U.S Marine Lu Lobello watched Iraqi insurgents in Baghdad ambush his unit and shoot his radio operator in the head. During the battle, Marines killed 20 innocent civilians.
A member of his troop screamed, "We shot a baby. We shot a baby."
Lobello is one of thousands of military veterans who wrestle with the psychological wounds of war. During a panel discussion at Newsweek & The Daily Beast's Hero Summit on Thursday, William Nash, a combat therapist who served in Iraq, told the audience that the stress soldiers experience stems from what they feel is a failure to live up to deeply held values, to bring back fellow injured soldiers, and to cope with survivor’s guilt.
Nash told moderator Wolf Blitzer, CNN lead political anchor, that many warriors feel they let their units down. "They failed to live up to deeply held values and ideals," Nash said, which leads to "survivor guilt, moral injury, and feeling betrayed by leaders sometimes."
Nash added that there is a "hierarchy of shame" in the military in which those who were not wounded or shot at are deemed less worthy.
Zach Iscol, a Marine veteran and founder of the Headstrong Project, recalled his unit fatally shooting a suspected suicide bomber in Iraq, only to learn he was a harmless civilian.
The question that Iscol asked himself: "What do you tell your marines?"
For Iscol, part of his own healing process involves making a film about his experience in the hope that it can prevent others from making the same mistake.

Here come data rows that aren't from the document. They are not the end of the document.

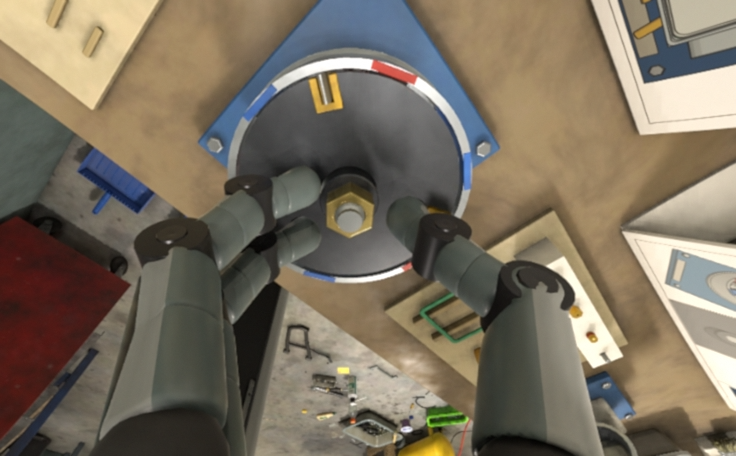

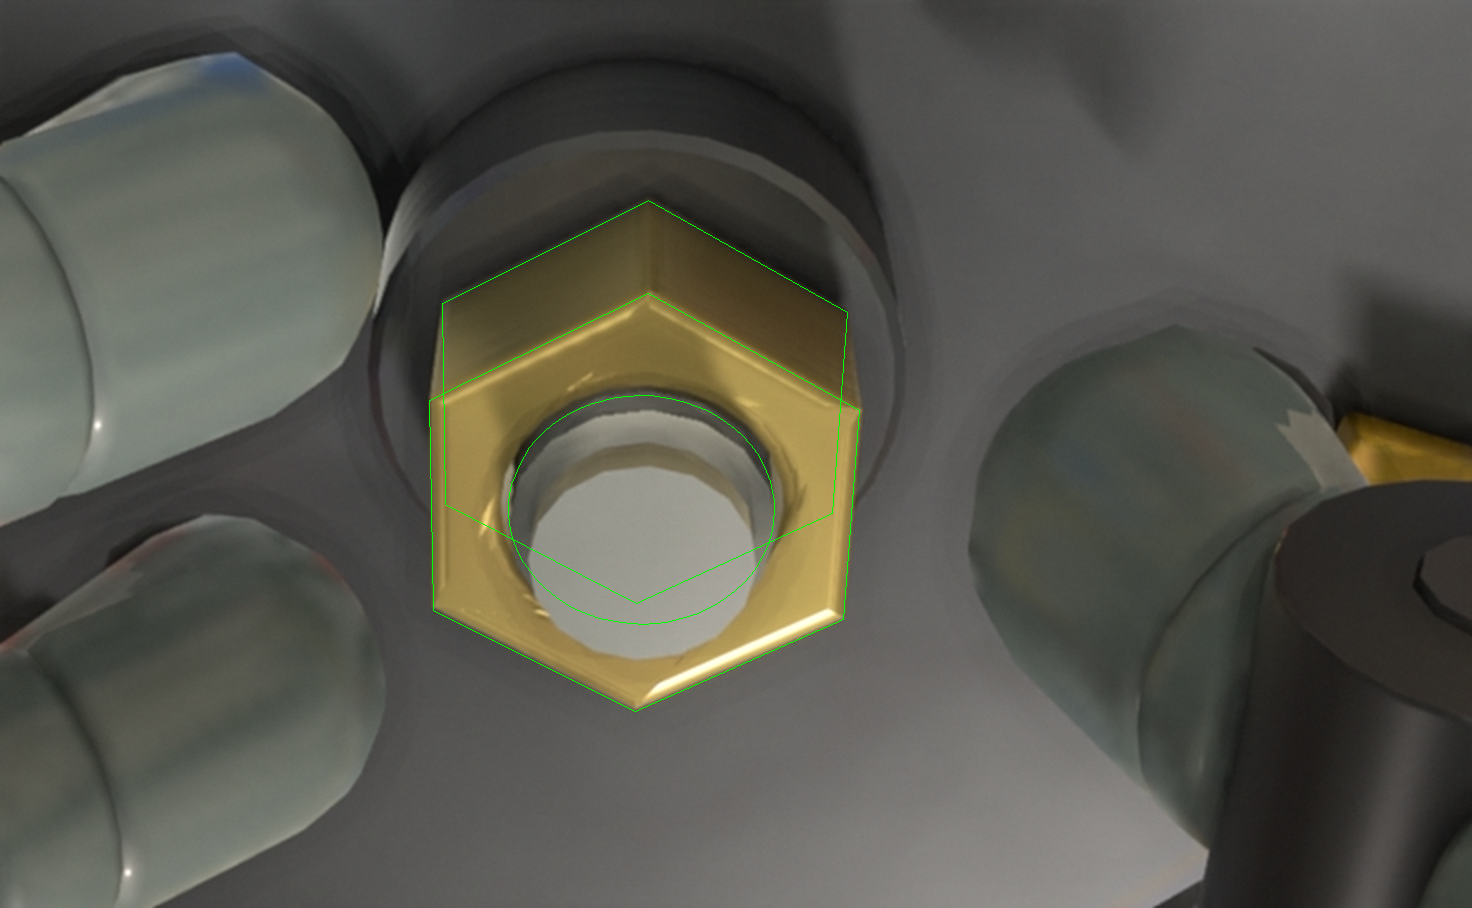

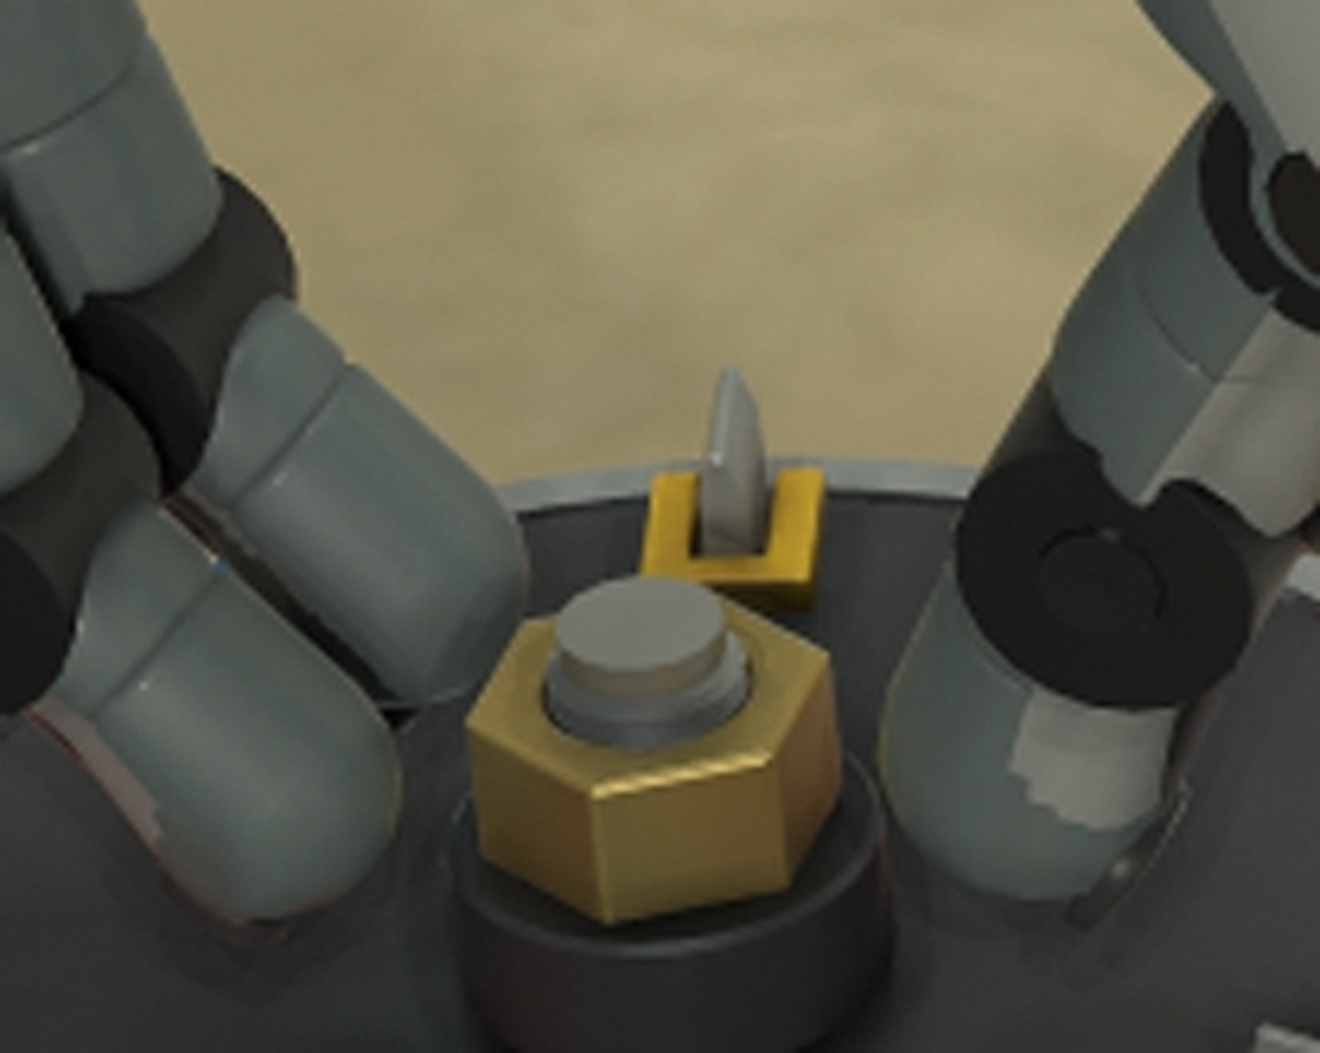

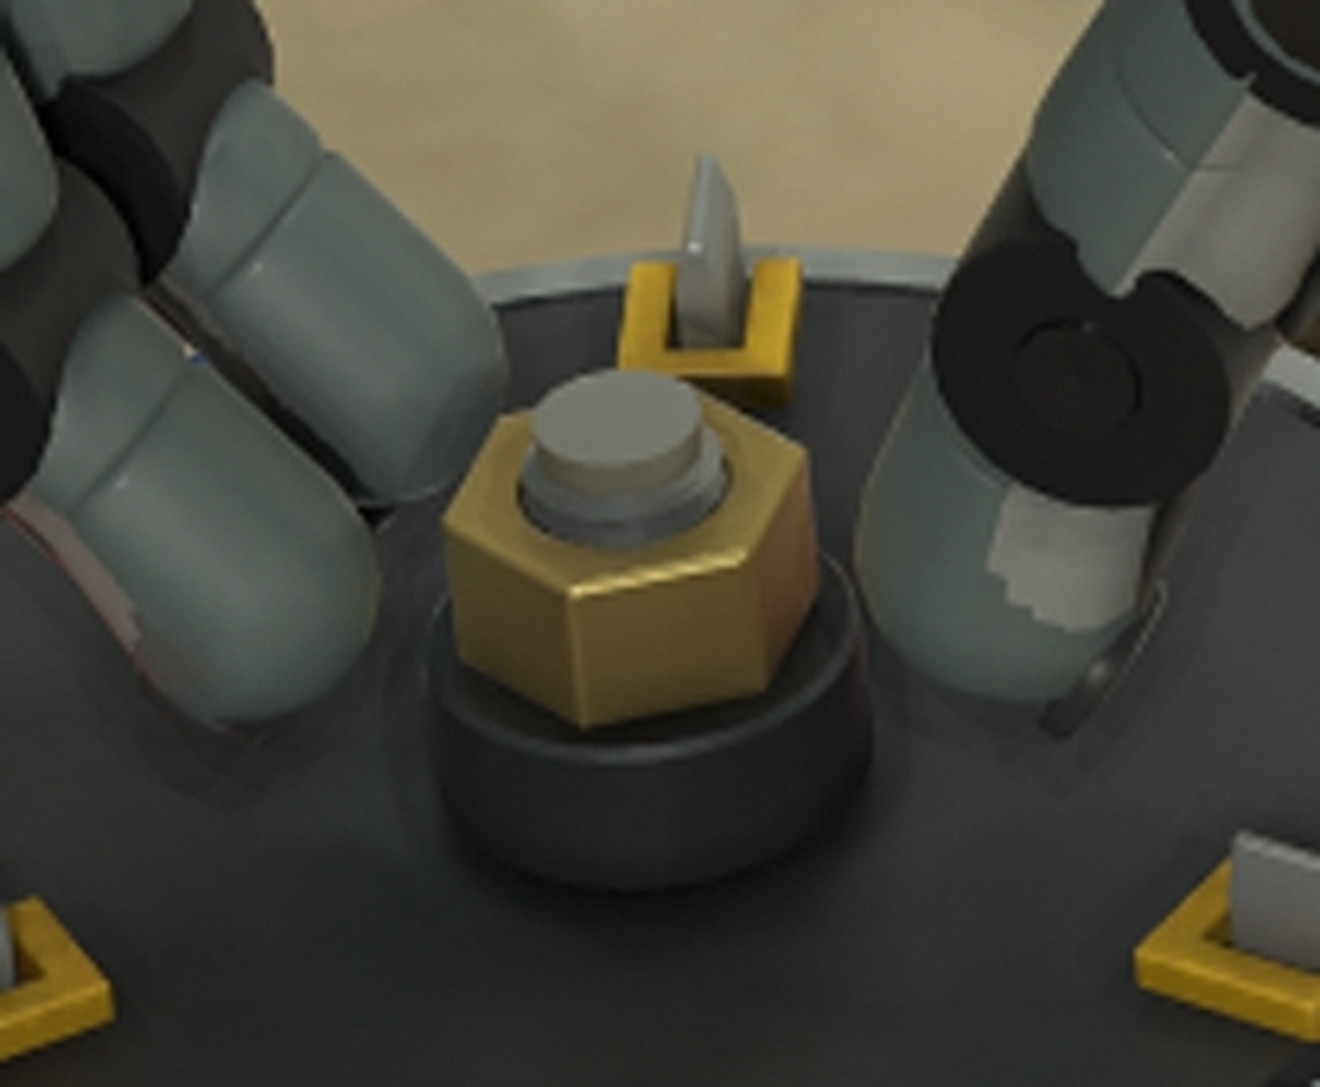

He cited his mentor, General John Allen, who once told him, “there’s no excuse to not have a 5,000-year-old mind,” meaning wisdom doesn’t just come from your own experiences, but from those who came before you, who told their stories in books.
“The irony of that is I read every great war novel growing up,” said Iscol. “Yet those books, though they were brutally honest war stories, for some reason, a lot of young men like me, we still have an itch to go to war, we have in itch to go to combat…And what’s interesting to me now on the other side of combat is that those stories were written as warnings to a younger generation, and yet they weren’t received as such. So I hope that maybe in some way I can take some of these awful experiences, and if I tell those stories honestly, maybe there’s a way to prevent others from making the same mistake, and then there’s a way of at least feeling that there was some meaning and some purpose behind them.”
Chaplain Major Sarah Shirley of the Florida National Guard works to help those who suffer from what is now termed "moral injury." She says her work in the field is to "to bind up the broken hearted." She told Blitzer that many no longer can relate to the traditional ideas of God.
Soldiers cope in different ways. Lobello started a Facebook group. Many use their experiences to help others heal.
Nash concluded with some parting words that resonated throughout the rest of the summit, reminding the audience that most soldiers don’t go to war and fight on the battlefield for some “national political gain,” but for much more personal and immediate reasons. “Two of the emotions that are way stronger than fear on a battlefield—love and honor,” said Nash. “Those things are always worth while.”